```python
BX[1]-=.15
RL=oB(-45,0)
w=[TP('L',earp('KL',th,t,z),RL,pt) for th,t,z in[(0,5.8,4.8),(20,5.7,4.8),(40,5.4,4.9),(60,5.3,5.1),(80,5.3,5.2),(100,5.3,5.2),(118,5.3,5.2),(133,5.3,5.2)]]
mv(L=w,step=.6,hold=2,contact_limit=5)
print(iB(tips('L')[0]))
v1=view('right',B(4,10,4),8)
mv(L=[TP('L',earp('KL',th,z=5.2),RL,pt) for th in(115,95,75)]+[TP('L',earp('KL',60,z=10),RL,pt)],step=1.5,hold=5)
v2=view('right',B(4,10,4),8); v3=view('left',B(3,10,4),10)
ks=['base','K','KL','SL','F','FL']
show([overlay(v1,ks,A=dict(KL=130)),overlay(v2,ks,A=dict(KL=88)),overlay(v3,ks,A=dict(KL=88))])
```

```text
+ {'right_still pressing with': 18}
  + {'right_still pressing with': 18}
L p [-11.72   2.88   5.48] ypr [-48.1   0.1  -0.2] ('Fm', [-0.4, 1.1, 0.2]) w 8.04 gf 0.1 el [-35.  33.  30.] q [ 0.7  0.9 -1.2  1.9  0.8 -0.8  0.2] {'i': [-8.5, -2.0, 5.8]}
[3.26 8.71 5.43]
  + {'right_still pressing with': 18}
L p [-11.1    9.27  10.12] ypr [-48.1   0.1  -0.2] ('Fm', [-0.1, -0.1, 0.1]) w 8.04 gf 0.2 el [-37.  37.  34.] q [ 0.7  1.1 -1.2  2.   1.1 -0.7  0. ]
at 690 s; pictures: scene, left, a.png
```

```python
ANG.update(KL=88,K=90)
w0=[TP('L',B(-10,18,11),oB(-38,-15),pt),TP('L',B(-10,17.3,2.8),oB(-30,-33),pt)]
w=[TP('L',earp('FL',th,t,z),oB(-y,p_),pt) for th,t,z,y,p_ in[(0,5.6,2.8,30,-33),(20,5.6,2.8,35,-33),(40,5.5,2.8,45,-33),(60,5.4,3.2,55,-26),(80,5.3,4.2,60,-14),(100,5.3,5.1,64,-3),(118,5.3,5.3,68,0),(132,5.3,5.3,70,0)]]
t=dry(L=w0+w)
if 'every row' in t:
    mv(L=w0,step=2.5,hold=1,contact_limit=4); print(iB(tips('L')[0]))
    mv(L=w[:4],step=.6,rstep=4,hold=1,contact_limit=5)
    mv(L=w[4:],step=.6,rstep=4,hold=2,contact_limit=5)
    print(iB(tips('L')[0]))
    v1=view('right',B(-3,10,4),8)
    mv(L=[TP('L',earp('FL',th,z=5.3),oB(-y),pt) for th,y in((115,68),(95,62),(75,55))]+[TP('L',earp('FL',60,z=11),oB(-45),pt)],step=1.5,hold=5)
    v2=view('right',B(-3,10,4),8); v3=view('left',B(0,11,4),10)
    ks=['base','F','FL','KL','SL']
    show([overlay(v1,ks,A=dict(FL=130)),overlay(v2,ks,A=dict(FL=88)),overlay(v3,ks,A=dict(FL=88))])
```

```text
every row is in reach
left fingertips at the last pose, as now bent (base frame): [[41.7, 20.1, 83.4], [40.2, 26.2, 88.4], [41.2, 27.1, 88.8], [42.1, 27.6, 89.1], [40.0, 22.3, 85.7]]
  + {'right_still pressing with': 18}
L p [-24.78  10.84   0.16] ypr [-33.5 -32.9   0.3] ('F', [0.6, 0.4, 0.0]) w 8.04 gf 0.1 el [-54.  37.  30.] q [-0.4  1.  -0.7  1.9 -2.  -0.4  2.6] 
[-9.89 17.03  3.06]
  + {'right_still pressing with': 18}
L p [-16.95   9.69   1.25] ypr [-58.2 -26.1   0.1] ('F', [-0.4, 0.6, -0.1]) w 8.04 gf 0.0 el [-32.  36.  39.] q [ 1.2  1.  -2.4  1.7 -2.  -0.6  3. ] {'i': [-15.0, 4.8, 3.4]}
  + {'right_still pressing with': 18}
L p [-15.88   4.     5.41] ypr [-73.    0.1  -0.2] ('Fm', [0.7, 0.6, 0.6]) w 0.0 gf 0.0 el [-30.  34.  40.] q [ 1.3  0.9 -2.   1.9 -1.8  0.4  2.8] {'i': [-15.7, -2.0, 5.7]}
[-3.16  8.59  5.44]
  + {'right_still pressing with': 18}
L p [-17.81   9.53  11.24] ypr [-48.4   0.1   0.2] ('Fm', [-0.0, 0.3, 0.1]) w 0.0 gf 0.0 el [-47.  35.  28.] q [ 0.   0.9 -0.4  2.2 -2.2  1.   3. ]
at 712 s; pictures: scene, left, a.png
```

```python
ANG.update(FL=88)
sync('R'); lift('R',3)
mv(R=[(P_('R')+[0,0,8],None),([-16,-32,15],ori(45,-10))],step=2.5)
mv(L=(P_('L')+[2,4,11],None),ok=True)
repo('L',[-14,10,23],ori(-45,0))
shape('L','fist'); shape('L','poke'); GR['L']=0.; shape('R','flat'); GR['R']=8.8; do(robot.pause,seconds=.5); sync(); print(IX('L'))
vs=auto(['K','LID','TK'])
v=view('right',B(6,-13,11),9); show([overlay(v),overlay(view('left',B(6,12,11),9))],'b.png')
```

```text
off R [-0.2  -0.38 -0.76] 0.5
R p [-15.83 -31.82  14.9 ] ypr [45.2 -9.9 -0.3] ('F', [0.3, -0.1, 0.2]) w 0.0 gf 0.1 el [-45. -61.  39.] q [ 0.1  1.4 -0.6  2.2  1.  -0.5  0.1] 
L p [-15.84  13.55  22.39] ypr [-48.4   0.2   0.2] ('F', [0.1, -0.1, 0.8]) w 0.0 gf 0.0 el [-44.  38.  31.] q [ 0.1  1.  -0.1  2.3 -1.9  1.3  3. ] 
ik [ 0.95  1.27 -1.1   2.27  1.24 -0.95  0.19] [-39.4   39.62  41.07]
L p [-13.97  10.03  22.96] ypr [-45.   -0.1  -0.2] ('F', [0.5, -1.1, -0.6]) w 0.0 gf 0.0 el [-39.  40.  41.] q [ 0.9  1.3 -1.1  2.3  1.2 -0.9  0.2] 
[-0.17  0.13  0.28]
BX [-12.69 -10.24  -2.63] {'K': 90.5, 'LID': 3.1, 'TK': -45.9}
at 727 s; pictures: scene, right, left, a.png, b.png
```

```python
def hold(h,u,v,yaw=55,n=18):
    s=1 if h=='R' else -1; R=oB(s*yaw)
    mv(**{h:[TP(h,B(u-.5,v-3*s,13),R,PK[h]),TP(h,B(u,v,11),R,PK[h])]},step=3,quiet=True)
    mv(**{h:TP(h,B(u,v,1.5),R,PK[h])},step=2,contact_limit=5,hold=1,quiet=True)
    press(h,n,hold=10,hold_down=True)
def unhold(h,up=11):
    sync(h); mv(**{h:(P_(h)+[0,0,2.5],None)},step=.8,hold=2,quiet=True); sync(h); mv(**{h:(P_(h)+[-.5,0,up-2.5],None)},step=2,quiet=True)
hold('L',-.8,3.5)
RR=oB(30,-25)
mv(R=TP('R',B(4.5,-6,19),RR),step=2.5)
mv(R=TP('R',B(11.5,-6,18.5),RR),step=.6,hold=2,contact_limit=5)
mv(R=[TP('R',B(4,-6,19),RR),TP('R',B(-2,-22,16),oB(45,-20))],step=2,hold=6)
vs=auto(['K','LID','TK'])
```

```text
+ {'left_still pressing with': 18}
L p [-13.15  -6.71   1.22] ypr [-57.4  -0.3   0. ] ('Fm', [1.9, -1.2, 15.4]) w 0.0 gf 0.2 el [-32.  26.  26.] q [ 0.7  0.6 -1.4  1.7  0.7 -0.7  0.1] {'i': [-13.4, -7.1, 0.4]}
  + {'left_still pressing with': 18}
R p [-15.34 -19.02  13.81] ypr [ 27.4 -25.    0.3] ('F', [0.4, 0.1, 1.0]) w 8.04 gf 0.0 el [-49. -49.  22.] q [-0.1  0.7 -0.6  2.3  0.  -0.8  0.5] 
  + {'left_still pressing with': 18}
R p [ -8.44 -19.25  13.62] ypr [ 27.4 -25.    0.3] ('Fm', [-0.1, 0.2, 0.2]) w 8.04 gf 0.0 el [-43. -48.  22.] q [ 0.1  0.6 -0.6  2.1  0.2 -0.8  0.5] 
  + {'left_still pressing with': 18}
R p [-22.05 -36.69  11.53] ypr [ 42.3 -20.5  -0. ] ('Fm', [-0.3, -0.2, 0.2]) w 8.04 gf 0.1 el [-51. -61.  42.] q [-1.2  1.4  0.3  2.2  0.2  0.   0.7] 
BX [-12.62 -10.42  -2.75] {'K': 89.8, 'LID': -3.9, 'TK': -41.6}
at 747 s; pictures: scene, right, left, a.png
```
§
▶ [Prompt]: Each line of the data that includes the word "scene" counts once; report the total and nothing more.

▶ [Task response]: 4